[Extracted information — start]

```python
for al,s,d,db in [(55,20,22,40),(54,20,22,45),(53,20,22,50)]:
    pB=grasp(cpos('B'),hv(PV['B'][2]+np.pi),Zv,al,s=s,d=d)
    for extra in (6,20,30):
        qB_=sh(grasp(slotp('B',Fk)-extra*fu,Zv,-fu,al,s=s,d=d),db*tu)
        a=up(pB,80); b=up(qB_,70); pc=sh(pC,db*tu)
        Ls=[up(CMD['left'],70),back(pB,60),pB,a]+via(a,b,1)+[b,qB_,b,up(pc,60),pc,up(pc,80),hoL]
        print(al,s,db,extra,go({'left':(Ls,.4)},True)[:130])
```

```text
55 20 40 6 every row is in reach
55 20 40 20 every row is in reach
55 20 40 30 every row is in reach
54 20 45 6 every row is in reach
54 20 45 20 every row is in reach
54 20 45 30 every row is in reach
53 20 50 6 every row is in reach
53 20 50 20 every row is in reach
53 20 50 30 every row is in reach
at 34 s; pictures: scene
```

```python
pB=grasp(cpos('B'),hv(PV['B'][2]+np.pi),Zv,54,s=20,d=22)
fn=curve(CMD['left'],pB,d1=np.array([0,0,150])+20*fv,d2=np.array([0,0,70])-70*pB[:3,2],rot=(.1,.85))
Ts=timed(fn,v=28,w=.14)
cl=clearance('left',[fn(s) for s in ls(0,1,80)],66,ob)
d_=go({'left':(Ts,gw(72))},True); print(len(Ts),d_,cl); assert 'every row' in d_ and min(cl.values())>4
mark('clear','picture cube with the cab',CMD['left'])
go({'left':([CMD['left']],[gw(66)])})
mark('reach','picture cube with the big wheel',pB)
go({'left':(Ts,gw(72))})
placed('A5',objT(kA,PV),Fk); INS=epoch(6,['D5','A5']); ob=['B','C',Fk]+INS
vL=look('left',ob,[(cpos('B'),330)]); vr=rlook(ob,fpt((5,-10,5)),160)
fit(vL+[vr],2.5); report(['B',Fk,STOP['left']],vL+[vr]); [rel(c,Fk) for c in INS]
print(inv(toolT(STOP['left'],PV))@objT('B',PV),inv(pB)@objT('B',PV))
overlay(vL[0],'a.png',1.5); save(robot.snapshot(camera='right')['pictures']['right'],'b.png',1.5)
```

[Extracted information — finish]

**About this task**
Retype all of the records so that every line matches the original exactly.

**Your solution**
```python
for al,s,d,db in [(55,20,22,40),(54,20,22,45),(53,20,22,50)]:
    pB=grasp(cpos('B'),hv(PV['B'][2]+np.pi),Zv,al,s=s,d=d)
    for extra in (6,20,30):
        qB_=sh(grasp(slotp('B',Fk)-extra*fu,Zv,-fu,al,s=s,d=d),db*tu)
        a=up(pB,80); b=up(qB_,70); pc=sh(pC,db*tu)
        Ls=[up(CMD['left'],70),back(pB,60),pB,a]+via(a,b,1)+[b,qB_,b,up(pc,60),pc,up(pc,80),hoL]
        print(al,s,db,extra,go({'left':(Ls,.4)},True)[:130])
```

```text
55 20 40 6 every row is in reach
55 20 40 20 every row is in reach
55 20 40 30 every row is in reach
54 20 45 6 every row is in reach
54 20 45 20 every row is in reach
54 20 45 30 every row is in reach
53 20 50 6 every row is in reach
53 20 50 20 every row is in reach
53 20 50 30 every row is in reach
at 34 s; pictures: scene
```

```python
pB=grasp(cpos('B'),hv(PV['B'][2]+np.pi),Zv,54,s=20,d=22)
fn=curve(CMD['left'],pB,d1=np.array([0,0,150])+20*fv,d2=np.array([0,0,70])-70*pB[:3,2],rot=(.1,.85))
Ts=timed(fn,v=28,w=.14)
cl=clearance('left',[fn(s) for s in ls(0,1,80)],66,ob)
d_=go({'left':(Ts,gw(72))},True); print(len(Ts),d_,cl); assert 'every row' in d_ and min(cl.values())>4
mark('clear','picture cube with the cab',CMD['left'])
go({'left':([CMD['left']],[gw(66)])})
mark('reach','picture cube with the big wheel',pB)
go({'left':(Ts,gw(72))})
placed('A5',objT(kA,PV),Fk); INS=epoch(6,['D5','A5']); ob=['B','C',Fk]+INS
vL=look('left',ob,[(cpos('B'),330)]); vr=rlook(ob,fpt((5,-10,5)),160)
fit(vL+[vr],2.5); report(['B',Fk,STOP['left']],vL+[vr]); [rel(c,Fk) for c in INS]
print(inv(toolT(STOP['left'],PV))@objT('B',PV),inv(pB)@objT('B',PV))
overlay(vL[0],'a.png',1.5); save(robot.snapshot(camera='right')['pictures']['right'],'b.png',1.5)
```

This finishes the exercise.